No entanto, tudo estava limpo e pintado – os gradeamentos;
as casas; os carros…Os carros! Verdadeiras antiguidades! Dir-se-ia que
passeávamos numa qualquer rua de NY, em pleno Verão dos anos de 1930. Nas ruas
não se viam papéis a esvoaçar, nem sacos de plástico, nem bostas de animal.
Sentia-se o extremo cuidado de quem sabe que não pode renovar e tudo faz para
preservar o que tem.
Já lá vão 14 anos, mais coisa menos coisa.
Agora, de dia para dia, vejo degradar-se à minha volta uma
paisagem que já tive como certa. O lixo, ainda há dias (ou serão meses?)

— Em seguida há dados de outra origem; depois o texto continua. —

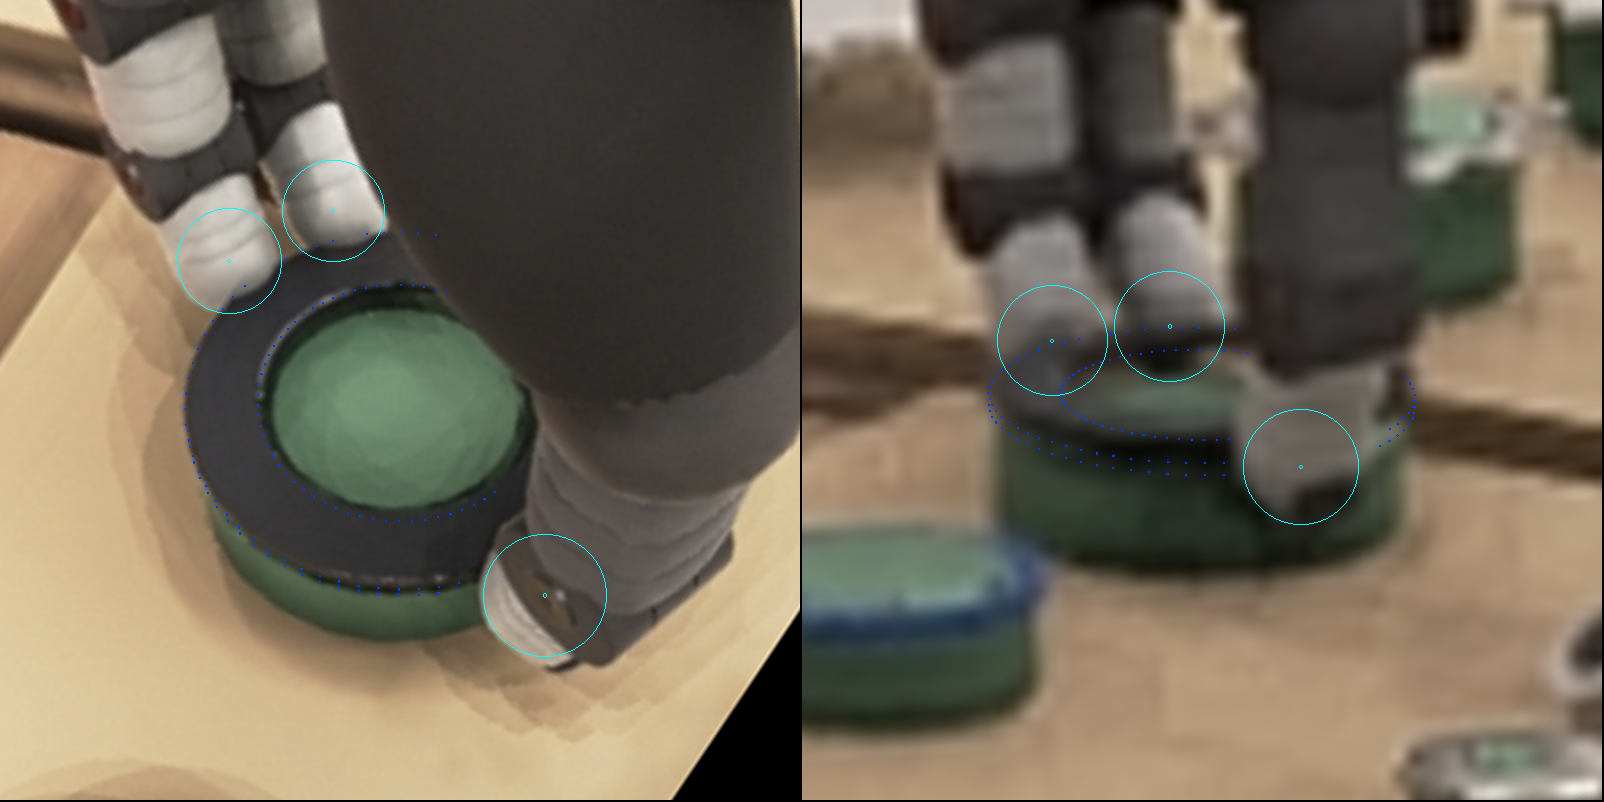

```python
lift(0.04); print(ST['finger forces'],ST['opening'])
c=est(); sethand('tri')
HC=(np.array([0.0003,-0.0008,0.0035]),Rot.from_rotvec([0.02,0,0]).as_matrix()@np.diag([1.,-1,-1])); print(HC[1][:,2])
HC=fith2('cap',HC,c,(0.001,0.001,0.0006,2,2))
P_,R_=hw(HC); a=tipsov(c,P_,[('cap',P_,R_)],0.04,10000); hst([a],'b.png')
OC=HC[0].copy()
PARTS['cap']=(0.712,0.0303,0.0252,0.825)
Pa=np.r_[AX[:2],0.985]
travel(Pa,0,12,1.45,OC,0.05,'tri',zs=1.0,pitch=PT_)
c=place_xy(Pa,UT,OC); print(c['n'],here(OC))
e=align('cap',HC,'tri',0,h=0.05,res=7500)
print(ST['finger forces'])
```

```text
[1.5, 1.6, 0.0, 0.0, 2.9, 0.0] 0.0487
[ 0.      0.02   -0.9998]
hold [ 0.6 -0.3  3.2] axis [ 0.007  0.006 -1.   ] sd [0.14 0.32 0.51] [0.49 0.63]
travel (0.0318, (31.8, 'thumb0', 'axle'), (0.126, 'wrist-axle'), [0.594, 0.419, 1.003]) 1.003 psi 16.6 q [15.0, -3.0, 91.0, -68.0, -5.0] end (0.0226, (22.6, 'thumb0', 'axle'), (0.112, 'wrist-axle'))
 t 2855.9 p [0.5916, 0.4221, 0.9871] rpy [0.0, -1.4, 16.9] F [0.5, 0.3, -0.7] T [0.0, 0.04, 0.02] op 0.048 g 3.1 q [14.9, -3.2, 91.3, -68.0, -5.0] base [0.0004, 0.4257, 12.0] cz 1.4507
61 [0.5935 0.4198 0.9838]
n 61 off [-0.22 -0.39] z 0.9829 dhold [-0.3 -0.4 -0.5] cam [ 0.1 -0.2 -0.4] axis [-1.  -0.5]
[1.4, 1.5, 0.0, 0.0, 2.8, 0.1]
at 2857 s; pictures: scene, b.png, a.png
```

recolhido regularmente, verte dos recipientes acabando por divagar pelas ruas,
ao sabor da brisa porque já é tanto que nem precisa de vento. A relva secou e
os malmequeres tiveram o mesmo destino. Aliás, nem as ervas daninhas se livram
do braseiro porque que os sistemas de rega, tão meritoriamente distribuídos pelos
espaços que se queriam verdes, foram danificados pelos condutores.
O calcetado protesta com o peso dos automóveis libertando-se
das pedras que já poucos sabem repor. De resto, nem compreendo esta insistência
em manter uma calçada que se desfaz constantemente! As pedras soltas, ou
semi-soltas são obstáculos perigosos para quem já mal levanta os pés.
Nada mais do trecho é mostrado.